L’aiuto pubblico alla stampa è necessario?

Dibattiti – Le opinioni sono divise ma è chiaro che in Svizzera molte realtà editoriali stanno scomparendo e il fatto non può che nuocere alla salute della democrazia
/ 18.03.2019
di Enrico Morresi

A trent’anni dalla svolta del 1988/89 (quando la fine del «Quotidiano» e la crisi dei giornali di partito costò la vita a quattro dei sette quotidiani che si pubblicavano nel Ticino), nuovi problemi si sono profilati per i giornali rimasti. Allora, la crisi strutturale del «Giornale del Popolo» non era ancora nota, e del «Corriere del Ticino» e de «laRegioneTicino» si sapeva che potevano godere della formula magica chiamata Tre Top Ticino, che rastrellava la pubblicità e ne ripartiva i proventi secondo le tirature. Oggi i nostri giornali sono tutti deficitari. De «laRegione» non ho le cifre, ma so che vi è stata operata una severa ristrutturazione redazionale.
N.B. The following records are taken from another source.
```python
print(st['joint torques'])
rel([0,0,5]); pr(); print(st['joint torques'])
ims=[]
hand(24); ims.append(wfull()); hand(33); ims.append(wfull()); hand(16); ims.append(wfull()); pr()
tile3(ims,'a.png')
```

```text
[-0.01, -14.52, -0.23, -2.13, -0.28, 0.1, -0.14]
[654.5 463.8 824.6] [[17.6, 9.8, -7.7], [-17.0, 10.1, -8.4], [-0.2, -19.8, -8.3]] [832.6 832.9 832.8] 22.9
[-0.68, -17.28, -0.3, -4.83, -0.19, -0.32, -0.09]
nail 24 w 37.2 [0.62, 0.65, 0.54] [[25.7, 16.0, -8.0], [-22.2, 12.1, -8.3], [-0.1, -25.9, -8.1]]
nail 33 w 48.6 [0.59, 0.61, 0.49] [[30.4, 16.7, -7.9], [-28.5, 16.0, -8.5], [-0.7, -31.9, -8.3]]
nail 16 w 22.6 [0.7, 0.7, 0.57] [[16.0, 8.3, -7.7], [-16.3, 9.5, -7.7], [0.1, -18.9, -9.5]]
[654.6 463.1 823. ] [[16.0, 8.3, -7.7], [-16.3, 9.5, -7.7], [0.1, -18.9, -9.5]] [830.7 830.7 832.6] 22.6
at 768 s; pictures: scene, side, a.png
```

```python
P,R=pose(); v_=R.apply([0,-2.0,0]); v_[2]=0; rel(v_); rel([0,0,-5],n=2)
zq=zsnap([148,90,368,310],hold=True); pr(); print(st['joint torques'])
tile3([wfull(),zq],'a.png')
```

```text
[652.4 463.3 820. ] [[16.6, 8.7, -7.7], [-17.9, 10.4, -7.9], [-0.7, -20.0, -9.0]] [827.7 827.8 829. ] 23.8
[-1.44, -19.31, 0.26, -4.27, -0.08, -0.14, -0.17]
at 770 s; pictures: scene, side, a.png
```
Nel suo penultimo anno di vita il disavanzo del «Giornale del Popolo» superava il milione, quello del «Corriere del Ticino» era vicino ai due milioni. Che la Diocesi nel frattempo abbia gettato la spugna è comprensibile. Quanto al «Corriere», campa sul «tesoretto» messo da parte negli anni buoni: il giornale si profila come l’unico quotidiano in grado di sopravvivere se vi sarà una nuova stretta.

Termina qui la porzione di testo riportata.